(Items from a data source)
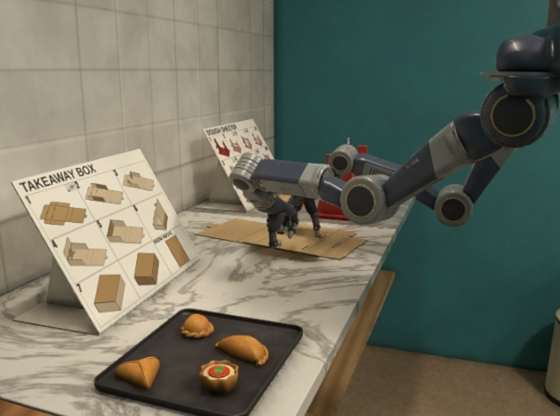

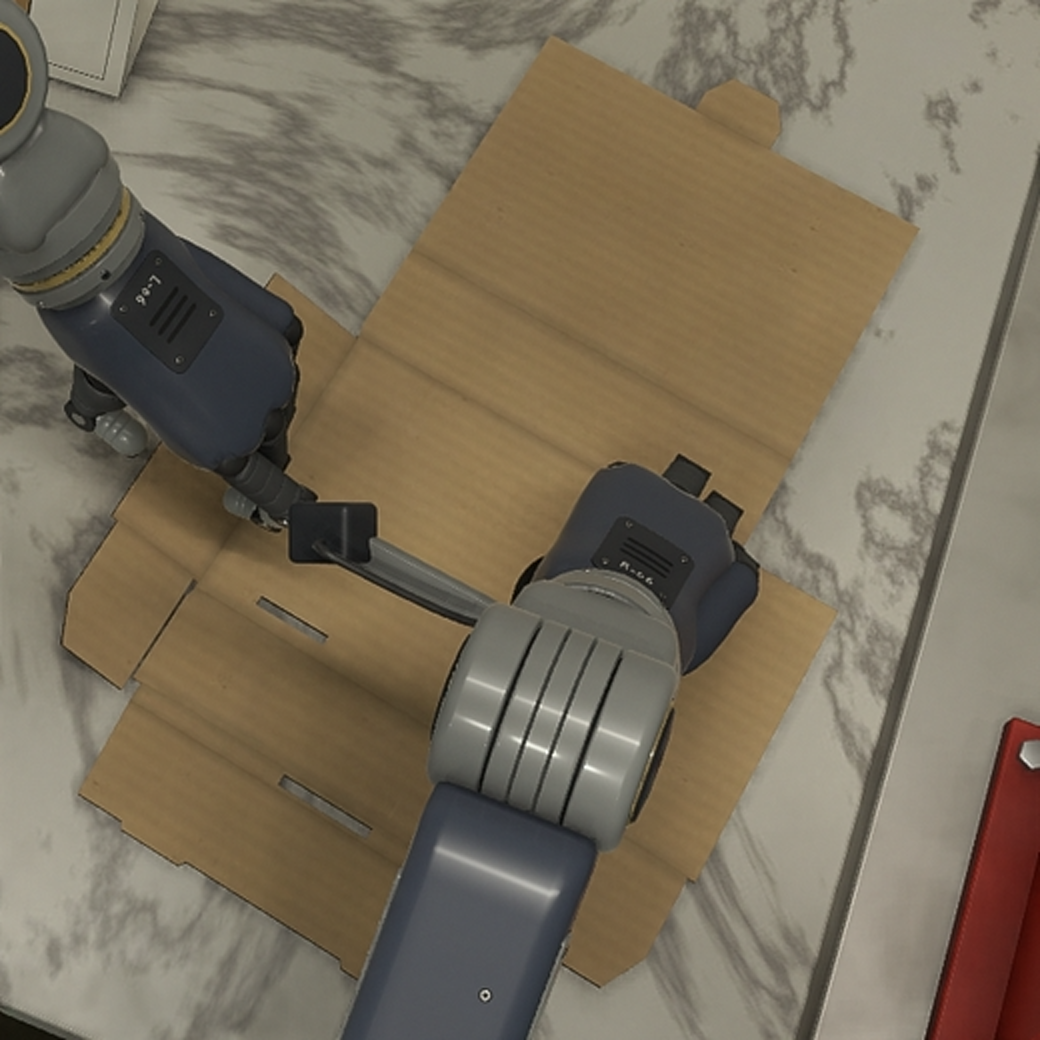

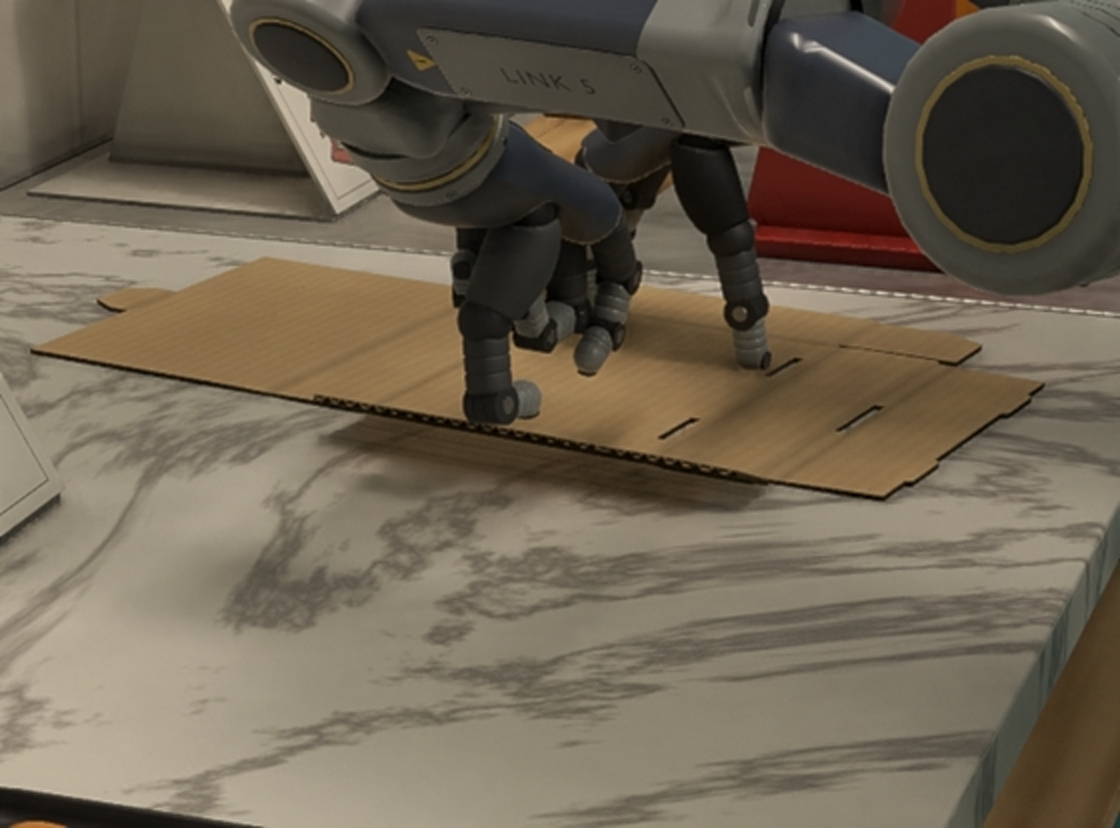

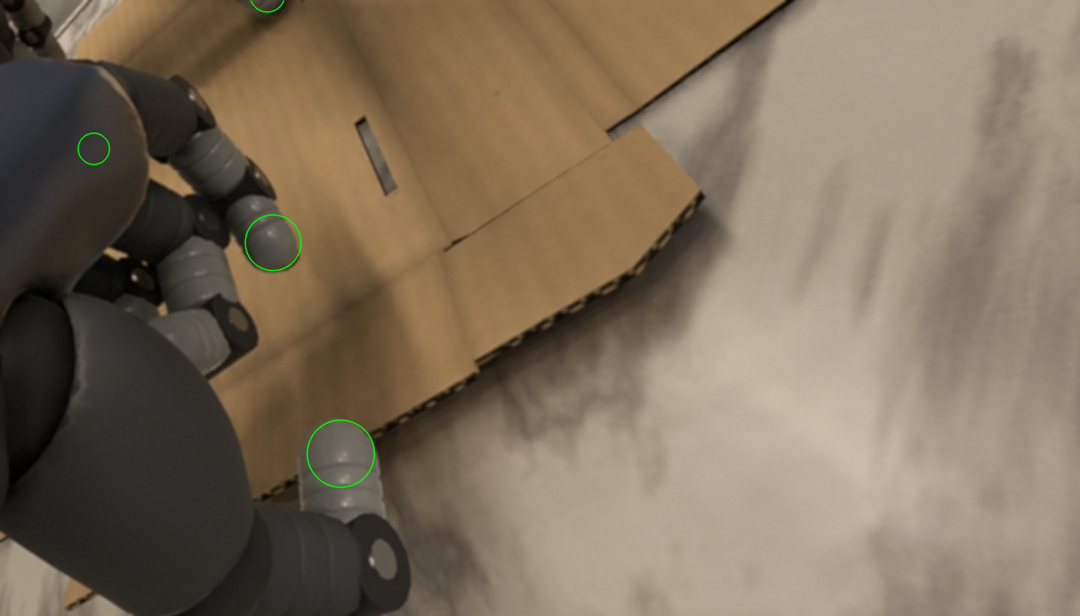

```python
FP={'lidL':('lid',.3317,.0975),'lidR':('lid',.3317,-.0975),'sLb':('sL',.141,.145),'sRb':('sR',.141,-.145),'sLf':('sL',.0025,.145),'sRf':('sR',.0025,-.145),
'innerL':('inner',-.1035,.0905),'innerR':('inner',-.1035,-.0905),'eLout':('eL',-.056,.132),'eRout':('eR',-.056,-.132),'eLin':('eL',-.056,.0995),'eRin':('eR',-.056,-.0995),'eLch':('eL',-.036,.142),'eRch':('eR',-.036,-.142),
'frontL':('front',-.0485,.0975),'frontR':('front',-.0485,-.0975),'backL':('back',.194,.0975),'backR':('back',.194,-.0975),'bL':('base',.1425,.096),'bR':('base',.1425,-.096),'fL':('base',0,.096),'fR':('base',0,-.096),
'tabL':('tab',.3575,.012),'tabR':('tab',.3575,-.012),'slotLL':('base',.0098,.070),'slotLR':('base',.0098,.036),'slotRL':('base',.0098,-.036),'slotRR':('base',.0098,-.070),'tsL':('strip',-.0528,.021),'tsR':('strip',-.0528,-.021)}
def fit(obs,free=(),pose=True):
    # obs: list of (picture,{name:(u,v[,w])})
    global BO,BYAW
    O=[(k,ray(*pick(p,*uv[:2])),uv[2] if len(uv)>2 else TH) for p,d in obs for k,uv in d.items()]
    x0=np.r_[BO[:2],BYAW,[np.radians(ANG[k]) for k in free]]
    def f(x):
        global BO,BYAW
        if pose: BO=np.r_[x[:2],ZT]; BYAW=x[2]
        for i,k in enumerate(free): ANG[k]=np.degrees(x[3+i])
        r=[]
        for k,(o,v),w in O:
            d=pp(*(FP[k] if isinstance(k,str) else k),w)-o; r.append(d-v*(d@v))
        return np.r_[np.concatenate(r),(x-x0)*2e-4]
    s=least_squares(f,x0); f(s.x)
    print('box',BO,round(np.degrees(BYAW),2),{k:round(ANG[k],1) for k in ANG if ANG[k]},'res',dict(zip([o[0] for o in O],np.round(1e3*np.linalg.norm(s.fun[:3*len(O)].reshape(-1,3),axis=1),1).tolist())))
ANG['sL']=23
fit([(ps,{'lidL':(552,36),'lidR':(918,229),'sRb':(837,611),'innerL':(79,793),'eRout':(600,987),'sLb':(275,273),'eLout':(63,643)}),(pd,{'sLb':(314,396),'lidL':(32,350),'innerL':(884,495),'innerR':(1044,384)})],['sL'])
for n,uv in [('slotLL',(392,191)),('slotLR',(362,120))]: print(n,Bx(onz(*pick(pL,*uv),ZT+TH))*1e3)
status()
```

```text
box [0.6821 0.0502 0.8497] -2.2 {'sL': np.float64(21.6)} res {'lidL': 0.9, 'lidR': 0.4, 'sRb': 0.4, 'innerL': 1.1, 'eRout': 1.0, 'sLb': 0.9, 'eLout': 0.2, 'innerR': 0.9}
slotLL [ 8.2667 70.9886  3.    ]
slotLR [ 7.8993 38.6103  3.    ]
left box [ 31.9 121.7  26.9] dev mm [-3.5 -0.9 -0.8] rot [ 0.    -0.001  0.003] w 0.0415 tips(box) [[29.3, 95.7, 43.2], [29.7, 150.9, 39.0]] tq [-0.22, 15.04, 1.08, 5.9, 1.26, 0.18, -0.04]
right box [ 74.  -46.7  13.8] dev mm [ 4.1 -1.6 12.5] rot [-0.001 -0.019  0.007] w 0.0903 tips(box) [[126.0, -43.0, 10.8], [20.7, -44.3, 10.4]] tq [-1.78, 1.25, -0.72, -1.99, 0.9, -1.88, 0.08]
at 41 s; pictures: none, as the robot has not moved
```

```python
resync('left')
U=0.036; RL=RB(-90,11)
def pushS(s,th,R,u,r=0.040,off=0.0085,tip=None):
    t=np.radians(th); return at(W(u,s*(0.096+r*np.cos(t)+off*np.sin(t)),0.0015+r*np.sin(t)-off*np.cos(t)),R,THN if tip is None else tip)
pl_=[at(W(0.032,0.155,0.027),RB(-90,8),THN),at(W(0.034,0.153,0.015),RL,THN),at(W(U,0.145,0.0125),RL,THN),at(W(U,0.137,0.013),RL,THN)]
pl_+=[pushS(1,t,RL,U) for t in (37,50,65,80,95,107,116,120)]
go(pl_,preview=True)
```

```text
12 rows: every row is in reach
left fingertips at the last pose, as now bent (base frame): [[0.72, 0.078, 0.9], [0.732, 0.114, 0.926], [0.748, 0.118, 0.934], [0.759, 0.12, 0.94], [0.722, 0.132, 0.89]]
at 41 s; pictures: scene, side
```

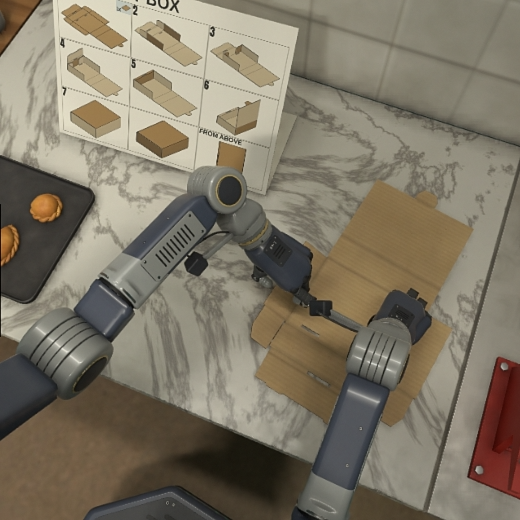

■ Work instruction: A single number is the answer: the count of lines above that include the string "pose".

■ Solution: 3